Wonderfully framed autograph with engraving of Benjamin Butler. Benjamin Franklin Butler (November 5, 1818 - January 11, 1893) was an American major general of the Union Army, politician, lawyer and businessman from Massachusetts. Born in New Hampshire and raised in Lowell, Massachusetts, Butler is best known as a political major general of the Union Army during the American Civil War, and for his leadership role in the impeachment of U. He was a colorful and often controversial figure on the national stage and in the Massachusetts political scene and ran several campaigns for governor before his election to that office in 1882.
Butler, a successful trial lawyer, served in the Massachusetts legislature as an antiwar Democrat and as an officer in the state militia. Early in the Civil War he joined the Union Army, where he was noted for his lack of military skill, and his controversial command of New Orleans, which brought him wide dislike in the South and the "Beast" epithet. He helped create the legal idea of effectively freeing fugitive slaves by designating them as contraband of war in service of military objectives, which led to a political groundswell in the North which included general emancipation and the end of slavery as official war goals.

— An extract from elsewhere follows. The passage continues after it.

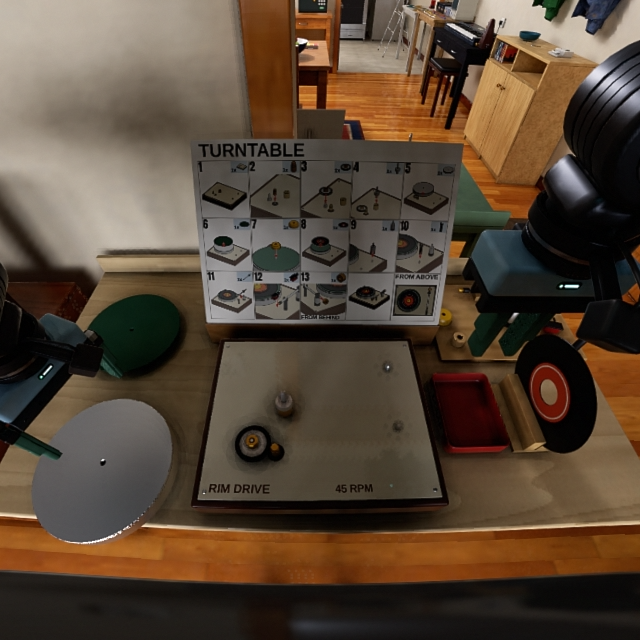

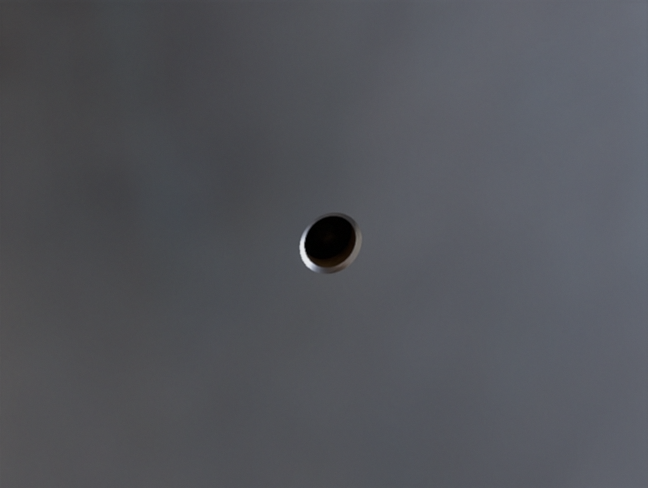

His commands were marred by financial and logistical dealings across enemy lines, some of which probably took place with his knowledge and to his financial benefit. Butler was dismissed from the Union Army after his failures in the First Battle of Fort Fisher, but soon won election to the United States House of Representatives from Massachusetts. As a Radical Republican he opposed President Johnson's Reconstruction agenda, and was the House's lead manager in the Johnson impeachment trial proceedings. As Chairman of the House Committee on Reconstruction, Butler authored the Ku Klux Klan Act of 1871 and coauthored the landmark Civil Rights Act of 1875. In Massachusetts, Butler was often at odds with more conservative members of the political establishment over matters of both style and substance.
Feuds with Republican politicians led to his being denied several nominations for the governorship between 1858 and 1880. Returning to the Democratic fold, he won the governorship in the 1882 election with Democratic and Greenback Party support.
He ran for president on the Greenback ticket in 1884.